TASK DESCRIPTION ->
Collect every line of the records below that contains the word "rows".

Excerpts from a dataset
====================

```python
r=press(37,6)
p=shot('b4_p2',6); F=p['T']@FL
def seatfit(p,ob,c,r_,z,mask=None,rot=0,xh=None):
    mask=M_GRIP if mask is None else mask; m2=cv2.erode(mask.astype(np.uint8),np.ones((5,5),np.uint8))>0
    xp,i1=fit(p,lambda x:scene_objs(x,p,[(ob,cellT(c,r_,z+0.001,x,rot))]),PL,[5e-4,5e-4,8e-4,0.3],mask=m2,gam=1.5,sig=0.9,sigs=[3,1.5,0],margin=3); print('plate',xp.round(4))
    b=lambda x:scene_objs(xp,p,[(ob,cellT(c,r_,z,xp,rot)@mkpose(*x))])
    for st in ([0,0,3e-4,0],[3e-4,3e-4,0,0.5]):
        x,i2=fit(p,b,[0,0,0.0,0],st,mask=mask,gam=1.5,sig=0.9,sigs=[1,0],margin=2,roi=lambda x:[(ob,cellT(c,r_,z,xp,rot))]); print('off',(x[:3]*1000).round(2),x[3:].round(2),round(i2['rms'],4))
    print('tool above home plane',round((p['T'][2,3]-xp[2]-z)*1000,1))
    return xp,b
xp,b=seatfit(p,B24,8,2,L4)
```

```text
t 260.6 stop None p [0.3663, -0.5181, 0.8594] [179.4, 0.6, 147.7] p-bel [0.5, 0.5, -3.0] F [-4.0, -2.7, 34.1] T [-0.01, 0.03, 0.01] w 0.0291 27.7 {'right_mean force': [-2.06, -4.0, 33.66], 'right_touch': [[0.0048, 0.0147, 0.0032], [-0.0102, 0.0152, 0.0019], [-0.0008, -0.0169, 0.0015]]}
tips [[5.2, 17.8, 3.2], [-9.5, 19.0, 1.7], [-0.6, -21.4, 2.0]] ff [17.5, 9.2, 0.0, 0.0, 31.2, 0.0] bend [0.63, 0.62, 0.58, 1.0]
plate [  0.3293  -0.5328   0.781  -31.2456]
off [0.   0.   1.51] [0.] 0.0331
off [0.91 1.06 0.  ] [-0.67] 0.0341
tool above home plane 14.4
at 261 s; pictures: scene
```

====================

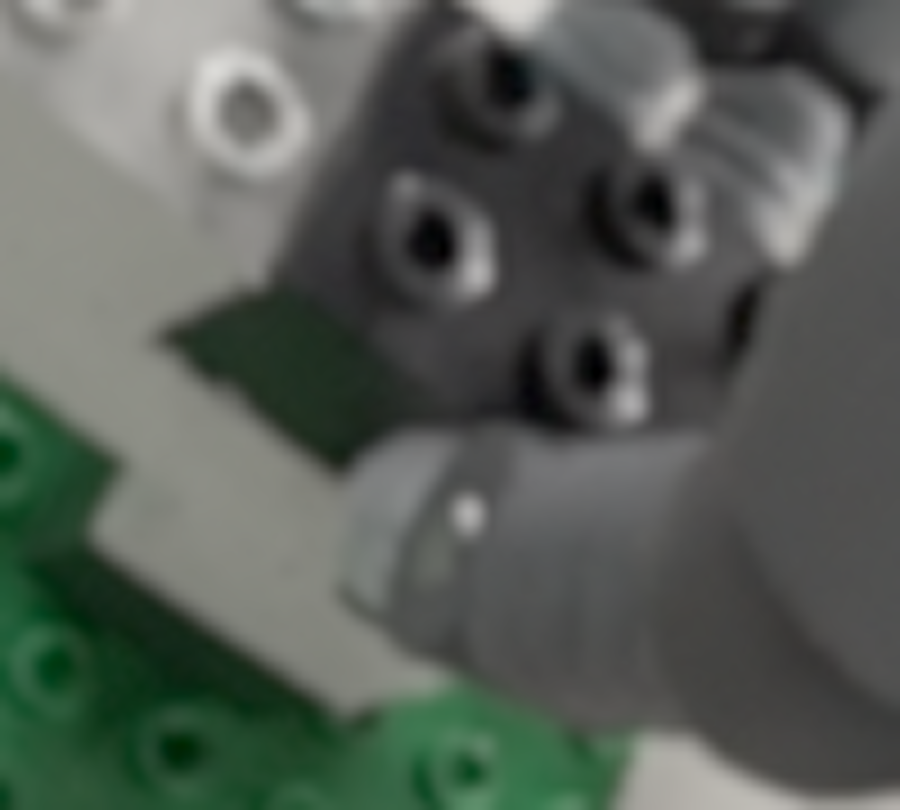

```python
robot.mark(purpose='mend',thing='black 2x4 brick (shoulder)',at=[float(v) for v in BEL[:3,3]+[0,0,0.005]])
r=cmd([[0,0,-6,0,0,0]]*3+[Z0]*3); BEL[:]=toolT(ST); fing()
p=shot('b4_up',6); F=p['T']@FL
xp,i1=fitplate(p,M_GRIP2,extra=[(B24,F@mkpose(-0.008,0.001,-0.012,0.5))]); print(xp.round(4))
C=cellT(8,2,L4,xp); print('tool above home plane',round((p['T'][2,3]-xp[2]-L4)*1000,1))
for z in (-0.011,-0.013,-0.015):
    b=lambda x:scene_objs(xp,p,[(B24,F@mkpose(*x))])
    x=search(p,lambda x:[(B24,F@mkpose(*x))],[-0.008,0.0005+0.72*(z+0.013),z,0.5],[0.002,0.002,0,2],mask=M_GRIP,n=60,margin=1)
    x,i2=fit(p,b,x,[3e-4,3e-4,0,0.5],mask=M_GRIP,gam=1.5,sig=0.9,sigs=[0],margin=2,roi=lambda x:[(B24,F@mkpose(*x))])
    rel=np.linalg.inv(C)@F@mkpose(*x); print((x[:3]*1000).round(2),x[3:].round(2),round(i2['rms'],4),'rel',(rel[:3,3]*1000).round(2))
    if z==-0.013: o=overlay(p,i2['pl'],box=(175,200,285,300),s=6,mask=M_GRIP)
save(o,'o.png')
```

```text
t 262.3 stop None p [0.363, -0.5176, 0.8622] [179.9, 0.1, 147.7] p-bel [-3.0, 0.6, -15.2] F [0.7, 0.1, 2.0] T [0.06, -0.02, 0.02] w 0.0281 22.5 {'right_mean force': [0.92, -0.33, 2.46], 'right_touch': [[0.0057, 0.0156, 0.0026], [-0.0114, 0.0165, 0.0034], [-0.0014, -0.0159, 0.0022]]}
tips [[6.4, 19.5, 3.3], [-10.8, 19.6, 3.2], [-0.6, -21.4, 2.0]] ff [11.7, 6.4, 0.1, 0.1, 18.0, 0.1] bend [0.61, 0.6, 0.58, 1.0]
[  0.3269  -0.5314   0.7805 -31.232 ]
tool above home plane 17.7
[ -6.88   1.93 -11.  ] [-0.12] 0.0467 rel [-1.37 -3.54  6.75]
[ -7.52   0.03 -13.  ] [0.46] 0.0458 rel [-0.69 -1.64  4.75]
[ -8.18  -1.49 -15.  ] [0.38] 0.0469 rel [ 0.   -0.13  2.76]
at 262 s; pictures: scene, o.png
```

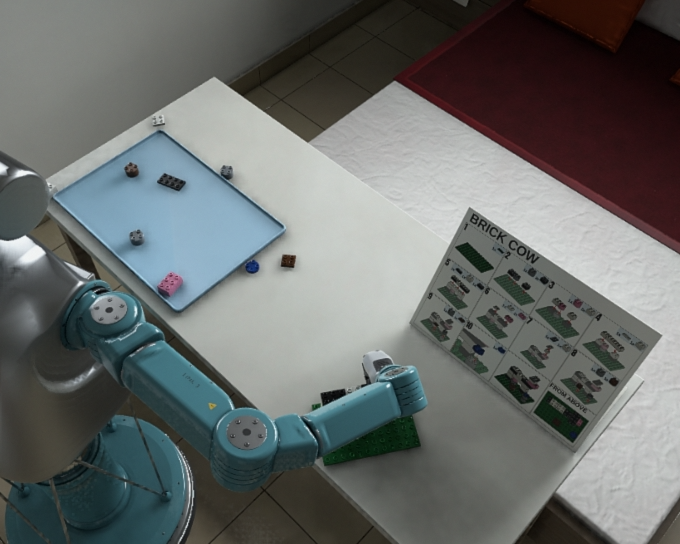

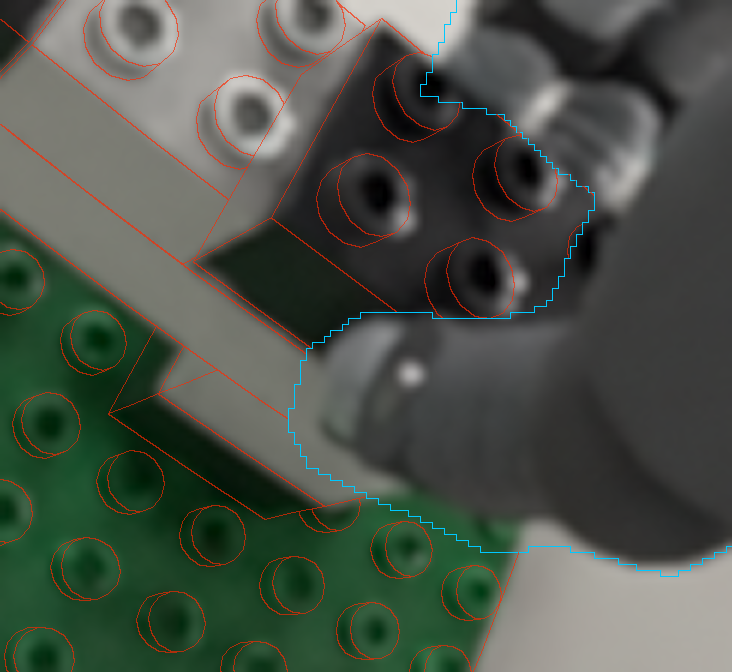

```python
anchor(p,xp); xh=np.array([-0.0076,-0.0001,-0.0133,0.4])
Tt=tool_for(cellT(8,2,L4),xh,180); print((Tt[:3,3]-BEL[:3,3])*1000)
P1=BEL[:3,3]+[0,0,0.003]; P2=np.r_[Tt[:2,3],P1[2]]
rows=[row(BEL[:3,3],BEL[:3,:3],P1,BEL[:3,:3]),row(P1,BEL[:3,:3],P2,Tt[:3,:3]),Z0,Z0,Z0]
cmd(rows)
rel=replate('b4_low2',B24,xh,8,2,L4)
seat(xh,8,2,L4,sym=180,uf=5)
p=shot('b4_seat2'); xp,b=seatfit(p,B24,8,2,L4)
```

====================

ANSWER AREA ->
rows=[row(BEL[:3,3],BEL[:3,:3],P1,BEL[:3,:3]),row(P1,BEL[:3,:3],P2,Tt[:3,:3]),Z0,Z0,Z0]
cmd(rows)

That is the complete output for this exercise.